Emmanuelle Daviet : Et puis j’indique également que l’équilibre entre les différents courants de pensées politiques, économiques, anime évidemment la rédaction, et que la recherche du pluralisme c’est le principe qui dicte l’invitation à une personnalité. Sur l’antenne, cet équilibre se tisse au fil des invitations et on ne peut pas en juger à l’aune d’une seule interview entendue à un instant T. en l’occurrence le représentant de négaWatt invité dans le 13/14 le 15 novembre dernier.  Et puis j’ajoute que le respect de la pluralité des points de vue est une priorité qui guide la direction de France Inter pour vous informer et favoriser le décryptage des grands enjeux qui traversent notre société.  Au sujet du nucléaire, entre la Cop 26, le rapport RTE et l’intervention télévisée d’Emmanuel Macron, qui a confirmé la future commande de nouveaux réacteurs, il y a eu de nombreuses invitations et bien sûr des reportages dans les journaux.

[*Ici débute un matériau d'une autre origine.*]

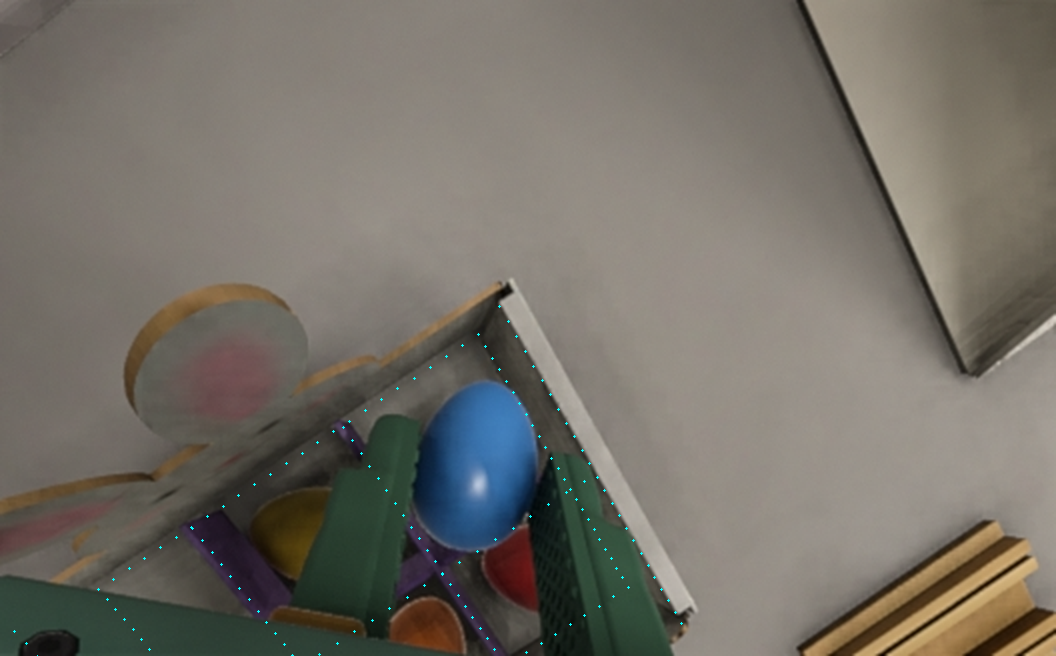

Au total, entre la mi-octobre et aujourd’hui, la parole a été autant donnée aux « pro » nucléaires qu’aux « anti », même si cette classification peut s’avérer hasardeuse quand les débats tournent, surtout, autour de la question du bon mix énergétique. Et pour les auditeurs que cela intéresse et nous savons encore une fois que vous être très sensibles à la question de l’énergie, les différents interlocuteurs invités sur ce sujet depuis un mois et demi sont à retrouver sur le site de la médiation où vous pouvez réécouter leurs interventions et notamment dans le 13/14.